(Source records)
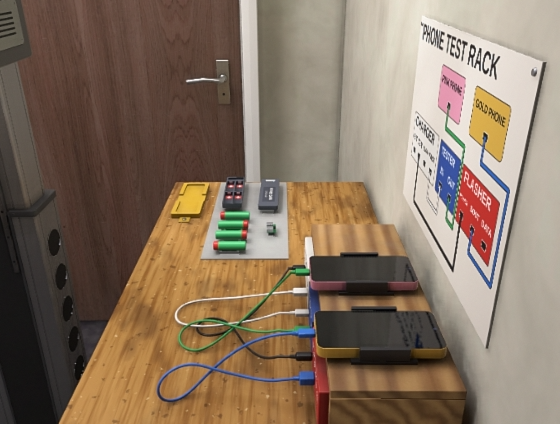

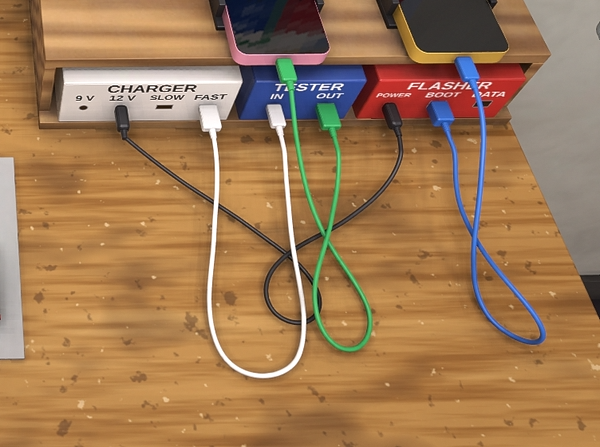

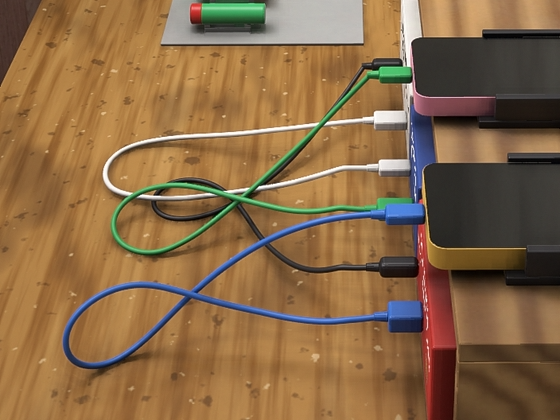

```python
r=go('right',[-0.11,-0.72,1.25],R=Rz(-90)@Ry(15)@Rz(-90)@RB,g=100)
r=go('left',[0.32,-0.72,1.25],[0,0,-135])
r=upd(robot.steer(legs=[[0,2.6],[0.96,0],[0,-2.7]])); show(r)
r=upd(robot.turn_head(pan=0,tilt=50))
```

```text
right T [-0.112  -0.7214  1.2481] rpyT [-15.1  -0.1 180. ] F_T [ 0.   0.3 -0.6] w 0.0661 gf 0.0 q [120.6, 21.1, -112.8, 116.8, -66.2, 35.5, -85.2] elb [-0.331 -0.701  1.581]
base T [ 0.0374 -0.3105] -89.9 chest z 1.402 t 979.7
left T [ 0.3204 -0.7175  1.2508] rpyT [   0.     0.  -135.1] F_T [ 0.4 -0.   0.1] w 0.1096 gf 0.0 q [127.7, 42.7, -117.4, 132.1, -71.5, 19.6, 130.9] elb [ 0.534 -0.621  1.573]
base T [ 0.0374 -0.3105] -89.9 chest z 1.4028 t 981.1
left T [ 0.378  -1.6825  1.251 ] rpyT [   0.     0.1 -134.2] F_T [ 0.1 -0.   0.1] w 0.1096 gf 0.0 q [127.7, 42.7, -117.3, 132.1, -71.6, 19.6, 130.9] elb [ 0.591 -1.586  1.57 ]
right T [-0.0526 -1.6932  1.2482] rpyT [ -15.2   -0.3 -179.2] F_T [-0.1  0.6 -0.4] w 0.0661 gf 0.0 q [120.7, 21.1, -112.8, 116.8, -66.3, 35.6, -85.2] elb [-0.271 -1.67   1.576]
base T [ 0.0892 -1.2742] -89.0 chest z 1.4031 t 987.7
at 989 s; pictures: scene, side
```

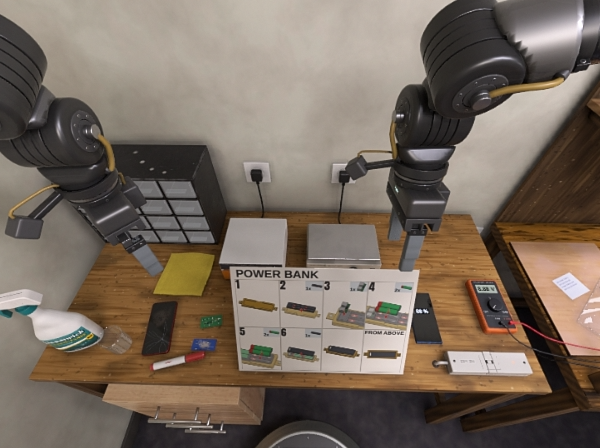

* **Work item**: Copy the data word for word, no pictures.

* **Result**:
```python
r=go('right',[-0.11,-0.72,1.25],R=Rz(-90)@Ry(15)@Rz(-90)@RB,g=100)
r=go('left',[0.32,-0.72,1.25],[0,0,-135])
r=upd(robot.steer(legs=[[0,2.6],[0.96,0],[0,-2.7]])); show(r)
r=upd(robot.turn_head(pan=0,tilt=50))
```

```text
right T [-0.112  -0.7214  1.2481] rpyT [-15.1  -0.1 180. ] F_T [ 0.   0.3 -0.6] w 0.0661 gf 0.0 q [120.6, 21.1, -112.8, 116.8, -66.2, 35.5, -85.2] elb [-0.331 -0.701  1.581]
base T [ 0.0374 -0.3105] -89.9 chest z 1.402 t 979.7
left T [ 0.3204 -0.7175  1.2508] rpyT [   0.     0.  -135.1] F_T [ 0.4 -0.   0.1] w 0.1096 gf 0.0 q [127.7, 42.7, -117.4, 132.1, -71.5, 19.6, 130.9] elb [ 0.534 -0.621  1.573]
base T [ 0.0374 -0.3105] -89.9 chest z 1.4028 t 981.1
left T [ 0.378  -1.6825  1.251 ] rpyT [   0.     0.1 -134.2] F_T [ 0.1 -0.   0.1] w 0.1096 gf 0.0 q [127.7, 42.7, -117.3, 132.1, -71.6, 19.6, 130.9] elb [ 0.591 -1.586  1.57 ]
right T [-0.0526 -1.6932  1.2482] rpyT [ -15.2   -0.3 -179.2] F_T [-0.1  0.6 -0.4] w 0.0661 gf 0.0 q [120.7, 21.1, -112.8, 116.8, -66.3, 35.6, -85.2] elb [-0.271 -1.67   1.576]
base T [ 0.0892 -1.2742] -89.0 chest z 1.4031 t 987.7
at 989 s; pictures: scene, side
```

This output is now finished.